Since our last paper on the emergence of battery storage: Battery Storage: A New Frontier, published in June 2017, we have seen some interesting developments recently in the UK.

Renewables Obligation applicability to storage facilities

With battery storage being two to three years away from real competition with established technology, the recent decision to allow for application of the Renewable Obligation scheme for storage devices is a big step forward.

Previously, the government has struggled to increase uptake in energy storage, with generators not being able to access the same level and number of revenue streams available for electricity generation; the popular Feed in Tariffs (FITs) were determined back in 2015 not to be a suitable mechanism to incentivize energy storage.

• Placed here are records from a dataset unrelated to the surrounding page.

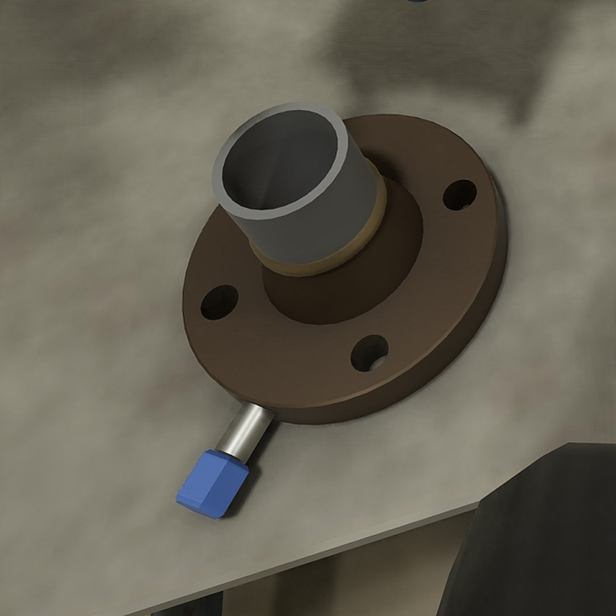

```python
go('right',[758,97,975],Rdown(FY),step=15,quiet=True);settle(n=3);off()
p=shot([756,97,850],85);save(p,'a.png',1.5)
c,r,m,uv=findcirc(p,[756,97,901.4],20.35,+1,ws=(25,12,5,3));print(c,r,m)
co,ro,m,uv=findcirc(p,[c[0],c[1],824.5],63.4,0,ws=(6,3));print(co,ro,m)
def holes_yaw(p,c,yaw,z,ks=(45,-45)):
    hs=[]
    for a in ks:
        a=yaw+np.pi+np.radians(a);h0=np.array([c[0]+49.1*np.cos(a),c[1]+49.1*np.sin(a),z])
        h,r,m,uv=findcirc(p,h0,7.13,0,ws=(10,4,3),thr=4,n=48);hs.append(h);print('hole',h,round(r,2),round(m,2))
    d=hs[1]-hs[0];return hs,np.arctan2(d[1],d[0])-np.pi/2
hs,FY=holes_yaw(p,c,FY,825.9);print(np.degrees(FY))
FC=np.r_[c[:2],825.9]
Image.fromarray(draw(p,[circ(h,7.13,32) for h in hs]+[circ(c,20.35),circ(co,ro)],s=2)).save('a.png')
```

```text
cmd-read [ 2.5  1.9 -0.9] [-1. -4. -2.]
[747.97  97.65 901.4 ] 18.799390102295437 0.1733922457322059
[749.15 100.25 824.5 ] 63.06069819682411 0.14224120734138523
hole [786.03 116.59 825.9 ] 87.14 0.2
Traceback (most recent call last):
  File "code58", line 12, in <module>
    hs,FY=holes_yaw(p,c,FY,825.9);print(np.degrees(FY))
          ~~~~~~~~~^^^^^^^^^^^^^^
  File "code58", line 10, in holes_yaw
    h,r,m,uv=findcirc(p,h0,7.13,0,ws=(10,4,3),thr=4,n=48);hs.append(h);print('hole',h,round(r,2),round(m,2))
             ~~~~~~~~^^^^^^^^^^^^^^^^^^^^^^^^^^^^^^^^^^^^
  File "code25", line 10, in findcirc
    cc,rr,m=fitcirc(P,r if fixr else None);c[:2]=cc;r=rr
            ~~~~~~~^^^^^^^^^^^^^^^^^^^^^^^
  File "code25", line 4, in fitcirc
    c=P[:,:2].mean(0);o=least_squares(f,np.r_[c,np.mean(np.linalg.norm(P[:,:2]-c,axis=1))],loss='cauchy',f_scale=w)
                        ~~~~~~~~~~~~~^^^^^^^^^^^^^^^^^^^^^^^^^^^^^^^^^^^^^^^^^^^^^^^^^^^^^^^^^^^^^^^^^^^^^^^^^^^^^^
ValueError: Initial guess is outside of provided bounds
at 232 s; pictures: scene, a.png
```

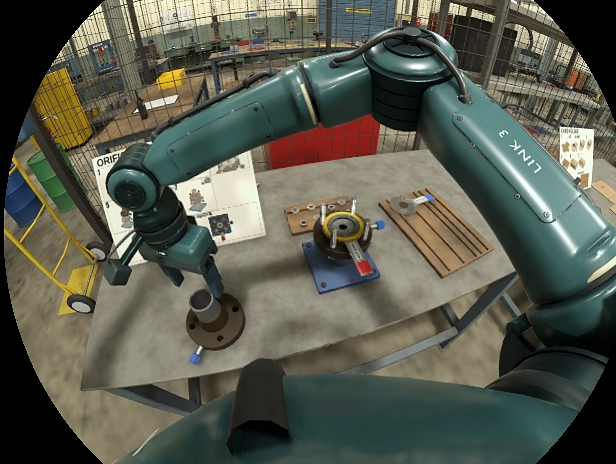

The recent decision to allow generators to apply for accreditation under the Renewable Obligation scheme in relation to energy generation, including that used to charge storage devices (eg batteries), provides the incentive that did not previously exist.

The Renewables Obligation

  • Obligation placed upon every licensed UK electricity supplier to source a pre-specified proportion of their electricity supply from "eligible renewable sources"
  • This step was taken in light of the government's requirements that 15 percent of energy is to be sourced from renewable sources by 2020

Renewable Obligation Certificates (ROCs)

  • "ROCs are certificates issued to operators of accredited renewable generating stations for the eligible renewable electricity they generate" (OfGem)
  • ROCs can be used to satisfy and demonstrate fulfilment of the obligation that suppliers have to the government
  • If a supplier is unable to provide the requisite number of ROCs to satisfy their annual obligation, they will have to make a payment into a "buy-out fund" in order to do so
    • This provides an incentive to electricity generators to obtain ROCs in order to sell them to suppliers so that they can make quota
    • Suppliers can also trade in ROCs for the same reason
  • The "buy-out fund" basically covers administration costs of the scheme and the rest is distributed back to suppliers in proportion to the amount of ROCs they produced towards their obligation, further incentivizing suppliers to produce ROCs

ROCs and storage

Previously, ROCs could be obtained for electricity generators using wind and solar, however, the government closed the Renewables Obligation to small-scale solar PV in early 2016, onshore wind in mid 2016, and ultimately closed the scheme altogether to new applicants in March 2017 (subject to certain grace periods).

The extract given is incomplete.